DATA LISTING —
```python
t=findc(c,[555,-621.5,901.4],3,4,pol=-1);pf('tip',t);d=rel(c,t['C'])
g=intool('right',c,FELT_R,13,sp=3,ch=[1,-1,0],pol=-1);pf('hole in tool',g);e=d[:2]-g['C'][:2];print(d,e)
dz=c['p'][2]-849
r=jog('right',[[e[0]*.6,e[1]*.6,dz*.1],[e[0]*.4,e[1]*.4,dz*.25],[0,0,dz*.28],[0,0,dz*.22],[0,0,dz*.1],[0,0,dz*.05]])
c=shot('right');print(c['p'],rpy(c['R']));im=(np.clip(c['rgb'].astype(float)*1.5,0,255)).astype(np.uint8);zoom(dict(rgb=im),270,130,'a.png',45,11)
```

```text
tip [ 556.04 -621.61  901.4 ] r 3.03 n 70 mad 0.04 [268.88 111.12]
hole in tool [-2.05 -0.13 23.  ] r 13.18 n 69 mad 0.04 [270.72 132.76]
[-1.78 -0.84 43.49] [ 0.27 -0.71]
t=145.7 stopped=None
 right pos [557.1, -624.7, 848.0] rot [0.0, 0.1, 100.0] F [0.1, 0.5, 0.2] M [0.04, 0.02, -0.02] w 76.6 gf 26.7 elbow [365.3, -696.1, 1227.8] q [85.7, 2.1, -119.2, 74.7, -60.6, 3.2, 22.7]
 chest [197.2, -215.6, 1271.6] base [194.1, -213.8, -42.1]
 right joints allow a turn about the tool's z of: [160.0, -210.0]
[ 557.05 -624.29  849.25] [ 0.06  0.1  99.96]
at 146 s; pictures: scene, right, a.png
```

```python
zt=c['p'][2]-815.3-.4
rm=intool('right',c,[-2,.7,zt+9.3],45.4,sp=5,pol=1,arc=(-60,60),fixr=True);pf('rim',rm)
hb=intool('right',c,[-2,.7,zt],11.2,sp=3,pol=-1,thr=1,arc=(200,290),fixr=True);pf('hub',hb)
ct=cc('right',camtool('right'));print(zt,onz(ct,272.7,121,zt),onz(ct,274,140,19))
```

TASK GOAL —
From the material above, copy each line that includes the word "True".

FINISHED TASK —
rm=intool('right',c,[-2,.7,zt+9.3],45.4,sp=5,pol=1,arc=(-60,60),fixr=True);pf('rim',rm)
hb=intool('right',c,[-2,.7,zt],11.2,sp=3,pol=-1,thr=1,arc=(200,290),fixr=True);pf('hub',hb)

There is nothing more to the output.